Motuporamine Derivatives as Antimicrobial Agents and Antibiotic Enhancers against Resistant Gram-Negative Bacteria

Abstract

Dihydromotuporamine C and its derivatives were evaluated for their in vitro antimicrobial activities and antibiotic enhancement properties against Gram-negative bacteria and clinical isolates. The mechanism of action of one of these derivatives, MOTU-N44, was investigated against Enterobacter aerogenes by using fluorescent dyes to evaluate outer-membrane depolarization and permeabilization. Its efficiency correlated with inhibition of dye transport, thus suggesting that these molecules inhibit drug transporters by de-energization of the efflux pump rather than by direct interaction of the molecule with the pump. This suggests that depowering the efflux pump provides another strategy to address antibiotic resistance.
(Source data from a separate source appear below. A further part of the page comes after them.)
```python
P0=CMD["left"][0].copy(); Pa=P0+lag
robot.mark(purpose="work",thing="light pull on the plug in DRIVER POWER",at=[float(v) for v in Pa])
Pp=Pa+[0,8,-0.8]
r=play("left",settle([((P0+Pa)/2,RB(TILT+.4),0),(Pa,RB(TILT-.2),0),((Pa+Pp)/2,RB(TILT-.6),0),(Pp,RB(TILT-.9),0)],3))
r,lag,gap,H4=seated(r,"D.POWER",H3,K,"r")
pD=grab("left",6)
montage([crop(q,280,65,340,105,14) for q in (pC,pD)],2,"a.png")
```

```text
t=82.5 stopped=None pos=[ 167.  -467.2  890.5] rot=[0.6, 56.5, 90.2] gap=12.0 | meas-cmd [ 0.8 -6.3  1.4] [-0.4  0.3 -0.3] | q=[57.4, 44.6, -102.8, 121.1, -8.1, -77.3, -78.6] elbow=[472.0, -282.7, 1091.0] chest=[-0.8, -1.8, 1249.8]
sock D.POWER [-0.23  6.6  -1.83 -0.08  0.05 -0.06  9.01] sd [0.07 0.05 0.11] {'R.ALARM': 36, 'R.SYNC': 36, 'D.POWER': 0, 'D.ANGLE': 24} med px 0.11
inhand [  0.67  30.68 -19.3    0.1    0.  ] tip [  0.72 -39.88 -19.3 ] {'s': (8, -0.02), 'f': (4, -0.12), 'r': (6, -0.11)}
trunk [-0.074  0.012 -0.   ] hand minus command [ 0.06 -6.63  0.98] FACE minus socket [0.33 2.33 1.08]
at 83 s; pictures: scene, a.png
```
Keywords: antibiotics; antimicrobial agents; bacterial resistance; membranes; motuporamine; polyamine derivatives.

Scheme 1

Motuporamine compounds 1–6, anthracenyl compounds 1–7 squalamine 8, and spermine 9.

Figure 1

The effect of squalamine (100 μg mL⁻¹), spermine (100 μg mL⁻¹), and 5 b (MOTU‐N44, 100 μg mL⁻¹) on ATP release kinetics for Gram‐positive bacteria S. aureus.

Figure 2

Depolarization of the bacterial membrane of S. aureus in the presence of 2.6 and 5.2 μm squalamine, spermine, or 5 b (MOTU‐N44).

Figure 3

MOTU‐N44 (5 b) has multiple effects on the cell membrane of the Gram‐negative bacterium E. aerogenes EA289. a) Outer‐membrane permeabilization detected by nitroceflin hydrolysis, in a dose‐and time‐dependent manner. b) Dose‐dependent inner‐membrane depolarization quantified by the release of DiSC₃(5). c) Membrane disruption revelaed by APT efflux. d) Inhibition of glucose‐triggered 1,2′‐diNA release via effux pumps.

Figure 4

Time‐kill curves of 5 b (MOTU‐N44, 4×MIC) over 4 h against EA289 bacteria.

Figure 5

Cell viability of EA289 in the presence of 5 b (MOTU‐N44, 4×MIC).